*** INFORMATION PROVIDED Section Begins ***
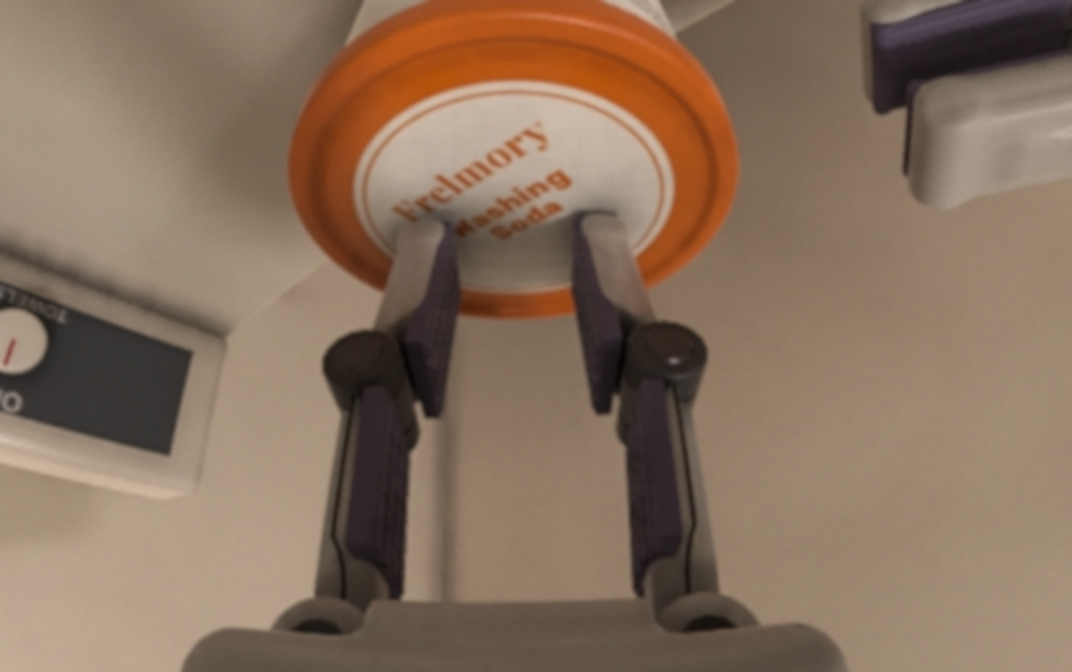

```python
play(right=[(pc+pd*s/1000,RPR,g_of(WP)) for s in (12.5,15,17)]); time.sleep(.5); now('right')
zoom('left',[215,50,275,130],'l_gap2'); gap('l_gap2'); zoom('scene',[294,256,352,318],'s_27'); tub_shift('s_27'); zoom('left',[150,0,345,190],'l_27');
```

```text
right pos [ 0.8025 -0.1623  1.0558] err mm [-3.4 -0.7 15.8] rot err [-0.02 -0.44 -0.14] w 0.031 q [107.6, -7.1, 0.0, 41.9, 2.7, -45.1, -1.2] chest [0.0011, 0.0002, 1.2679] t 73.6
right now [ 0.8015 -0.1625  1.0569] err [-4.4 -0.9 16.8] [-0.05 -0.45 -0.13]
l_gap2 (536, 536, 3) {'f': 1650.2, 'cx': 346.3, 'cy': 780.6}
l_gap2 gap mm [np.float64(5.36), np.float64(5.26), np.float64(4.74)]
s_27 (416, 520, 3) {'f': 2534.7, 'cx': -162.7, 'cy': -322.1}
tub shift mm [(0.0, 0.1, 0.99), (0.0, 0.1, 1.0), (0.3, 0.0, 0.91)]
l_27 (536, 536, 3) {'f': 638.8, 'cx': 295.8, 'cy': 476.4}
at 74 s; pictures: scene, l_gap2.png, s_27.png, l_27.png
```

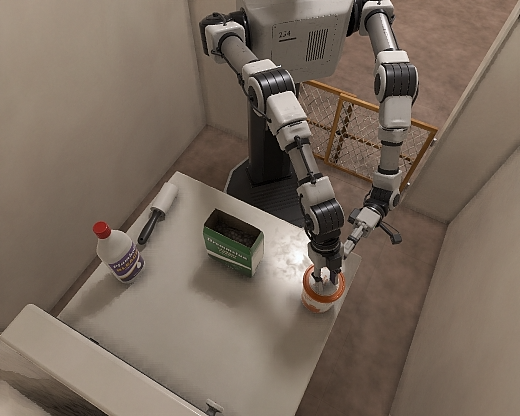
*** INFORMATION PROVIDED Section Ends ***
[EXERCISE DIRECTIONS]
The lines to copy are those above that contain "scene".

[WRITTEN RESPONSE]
zoom('left',[215,50,275,130],'l_gap2'); gap('l_gap2'); zoom('scene',[294,256,352,318],'s_27'); tub_shift('s_27'); zoom('left',[150,0,345,190],'l_27');
at 74 s; pictures: scene, l_gap2.png, s_27.png, l_27.png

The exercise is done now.